The only heroes, the ones who reap the benefits of “nobody could be happier than we are” (Eliot 176), are the conscious decision-makers — Silas Marner and Eppie, each of whom Eliot places in unusual situations so as to allow them opportunities to make real choices. And, neither of whom chooses the traditional, biologically determined family. Marner stays a responsibility free hermit until he takes on Eppie in a revelatory moment and Eppie chooses her foster father above her biological one though both have rightful claims on her. Perhaps Eliot “supports family values” but that is a secondary message to the less traditional message that one must choose one’s family to begin with. This message is not just an extreme in a two-sided relationship, for it is the middle ground between its own two opposites, which include the possibilities of not having a family at all and going with the one you are biologically given. Silas Marner is not a tale of black and white, right and wrong, it is more complex and aims to depict at least three angles — if not more that I have, as of yet, failed to unravel.

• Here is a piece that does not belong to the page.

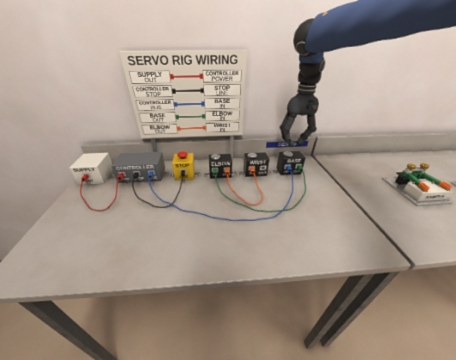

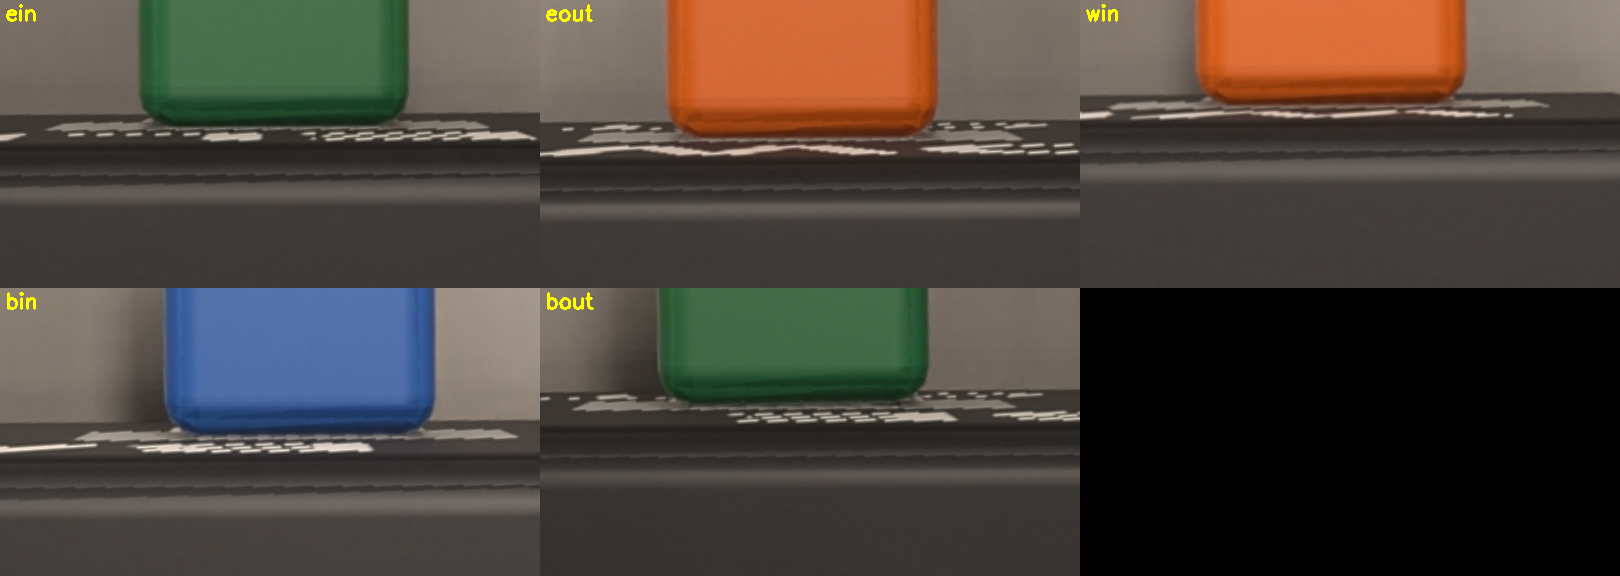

Carroll, David, “Reversing the Oracles of Religion,” Casebook Series on George Eliot, Ed. R. P. Draper. London: Macmillan Press Ltd, 1977.
Cave, Terence, “Introduction to Oxford World Classic’s Silas Marner” (see following entry for details.)
Eliot, George. Silas Marner. Oxford: Oxford University Press, 1996.
Nunokawa, Jeff, “The Miser’s Two Bodies: Silas Marner and the Sexual Possibilities of the Commodity,” Victorian Studies, 1993, Spring, v. 36. pp. 273-390.